Jack Kemp, M.S. is Senior Policy Associate at the Treatment Research Institute and former Director of Substance Abuse Services for the Division of Substance Abuse and Mental Health (DSAMH. He has over 34 years of experience in the field of addictions, mainly in senior management positions in Delaware and New York. As SSA Director in Delaware, he redesigned and restructured the statewide substance abuse treatment system, and introduced a performance based contracting model that connects payment to performance. He served as Executive Leader for the Robert Wood Johnson/CSAT Network for the Improvement of Treatment (NIATx) State Pilot to improve access and retention in treatment throughout the state, and for the RWJF Advancing Recovery grant to implement evidence based practices. Mr. Kemp also is the Principal Investigator, in collaboration with TRI, for a NIDA grant on Statewide Science-Based Concurrent Recovery Monitoring in Delaware, and formerly served as the Director of the Treatment Access Center (TASC), overseeing a statewide program that provided liaison between the substance abuse treatment and criminal justice systems. He is a member of the Washington Circle group, serving on its Policy and Public Sector committees. His educational background includes an M.S. degree in Educational Counseling from the University of Scranton, and post-graduate training at the Alfred Adler Institute of Psychoanalysis in New York City. He is currently enrolled in the MALS (Master of Arts in Liberal Studies) graduate program at the University of Delaware.
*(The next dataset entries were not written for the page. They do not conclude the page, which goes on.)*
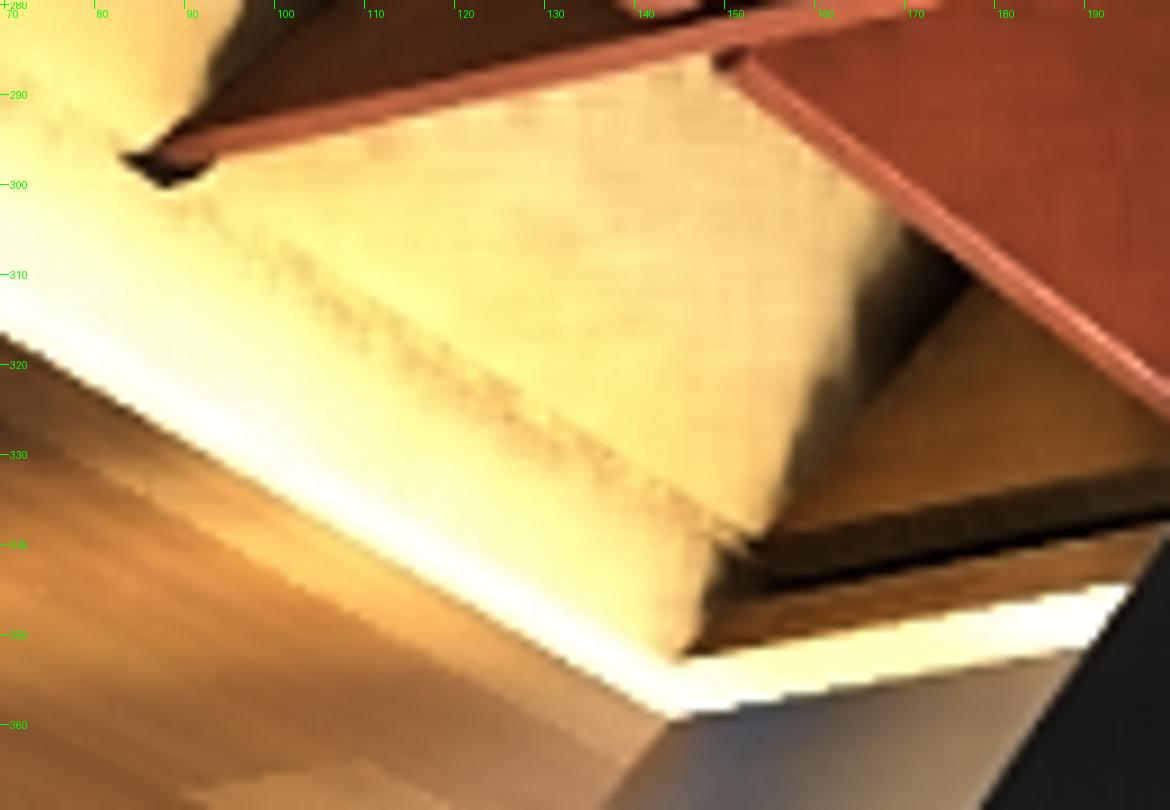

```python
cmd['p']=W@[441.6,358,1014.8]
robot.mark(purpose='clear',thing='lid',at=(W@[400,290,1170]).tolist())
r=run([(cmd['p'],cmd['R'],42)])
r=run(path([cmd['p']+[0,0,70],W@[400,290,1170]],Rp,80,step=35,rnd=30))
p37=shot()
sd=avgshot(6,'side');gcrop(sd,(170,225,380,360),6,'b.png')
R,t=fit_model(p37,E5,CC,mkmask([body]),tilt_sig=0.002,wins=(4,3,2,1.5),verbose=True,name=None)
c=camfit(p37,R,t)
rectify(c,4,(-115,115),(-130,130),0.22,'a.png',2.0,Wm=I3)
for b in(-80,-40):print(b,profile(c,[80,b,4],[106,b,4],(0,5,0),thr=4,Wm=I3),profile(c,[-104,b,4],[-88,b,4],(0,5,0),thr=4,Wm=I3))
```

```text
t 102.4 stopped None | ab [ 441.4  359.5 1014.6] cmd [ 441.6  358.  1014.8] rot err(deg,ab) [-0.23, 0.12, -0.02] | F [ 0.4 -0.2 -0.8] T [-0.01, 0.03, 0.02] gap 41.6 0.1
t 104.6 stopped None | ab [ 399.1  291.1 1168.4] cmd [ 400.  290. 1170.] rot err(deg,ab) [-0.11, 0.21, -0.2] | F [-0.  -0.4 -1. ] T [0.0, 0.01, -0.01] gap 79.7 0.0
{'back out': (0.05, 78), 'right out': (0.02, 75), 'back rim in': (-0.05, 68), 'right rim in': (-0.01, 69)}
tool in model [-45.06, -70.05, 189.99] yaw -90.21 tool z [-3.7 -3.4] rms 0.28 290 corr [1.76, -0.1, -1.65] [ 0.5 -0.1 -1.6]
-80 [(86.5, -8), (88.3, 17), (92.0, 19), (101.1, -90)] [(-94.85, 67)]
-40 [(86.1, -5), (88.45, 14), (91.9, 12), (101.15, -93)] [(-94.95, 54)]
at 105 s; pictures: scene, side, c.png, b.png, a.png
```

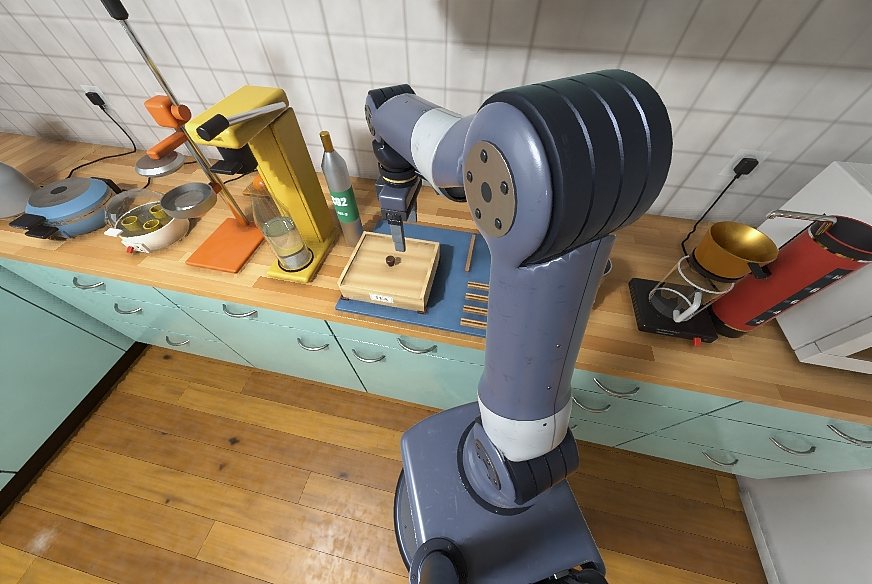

Sean Haley, Ph.D. has spent the last twenty years working in community health, government and higher education. His community health experience began as a youth outreach worker in public housing in Roxbury, Massachusetts. He has held positions in the Massachusetts Governor’s Alliance against Drugs, Massachusetts Department of Public Health as a co-manager of the MA Prevention Center System, Director of Adolescent Health for a large New England non profit and as the Executive Director for a small education non-profit, the latter while completing his doctoral work. Dr. Haley has served as a consultant for numerous projects including co-coordinator of the Washtenaw County AIDS Task Force in Ypsilanti, Michigan; a senior trainer at the Multi-Cultural Aids Coalition, as co-author of Massachusetts multi-agency substance abuse prevention plan and as the program officer at the Harvard Pilgrim Healthcare Foundation. He has taught at the University of Michigan, Brandeis University and Salem State College. He holds a Masters of Public Health from the University of Michigan in policy and administration with a concentration in maternal and child health, and a Ph.D. in Health and Social Policy from Brandeis University.